Abstract

Simple qualitative considerations suggest that the inherent mechanical properties—equilibrium structure and elastic constants—of thin epilayers are influenced by proximity effects. The computational effort to calculate these properties, using any form of atomic interaction, becomes enormous when epilayer and substrate are discommensurate and the repeat period is large—an important feature of misfit strain relief in epilayers. A procedure is proposed by which this problem can be overcome for an epimonolayer, and can be extended to multilayers. The procedure involves the following assumptions: (i) the mechanical behavior of the monolayer (ML) is governed by the principle of minimum energy, the average energy per ML atom being minimized in this case, (ii) the field of interaction emanating from the substrate is periodic (with the periodicity of the substrate surface) within the plane of the ML, (iii) the substrate field can be mapped by calculation involving the translation of the ML—as if “rigid”, having registry dimensions and allowing for height equilibration—on the substrate surface, (iv) the ML may be constrained to its average (constant) equilibrium height with negligible discrepancies in the energy.
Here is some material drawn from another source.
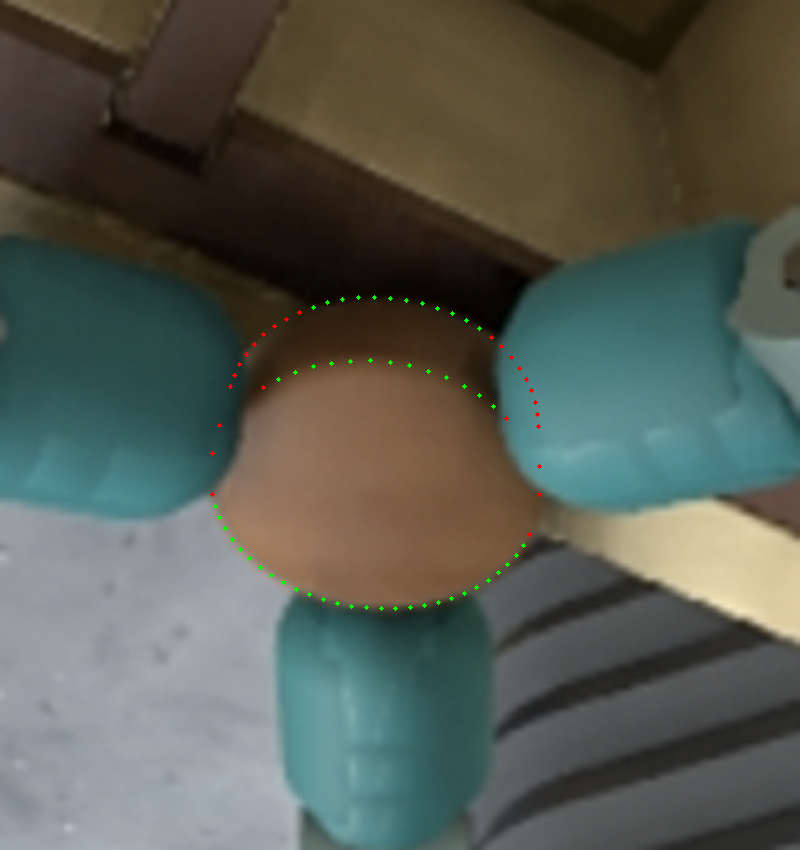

The procedure is demonstrated, and numerically justified, by its application to {111} MLs of Ni and Cu in Nishiyama-Wassermann orientation on W {110}, using embedded-atom-method potentials. The calculations produce convincing evidence to substantiate the validity of the procedure, showing that the contribution of the substrate to the embedding energy of ML atoms can be fairly accurately described in terms of its average electron density in the ML plane, the effect of the periodic oscillations in the electron density being negligible. A similar procedure is valid for the embedding of substrate atoms. The application to Ni and Cu on W shows that proximity effects are drastic: the in-plane elastic constants of a supported ML, an ML in the crystal interior and a free standing ML are respectively and crudely in the ratio 1:1.5:2.5. Proximity effects are likewise important in anharmonicity.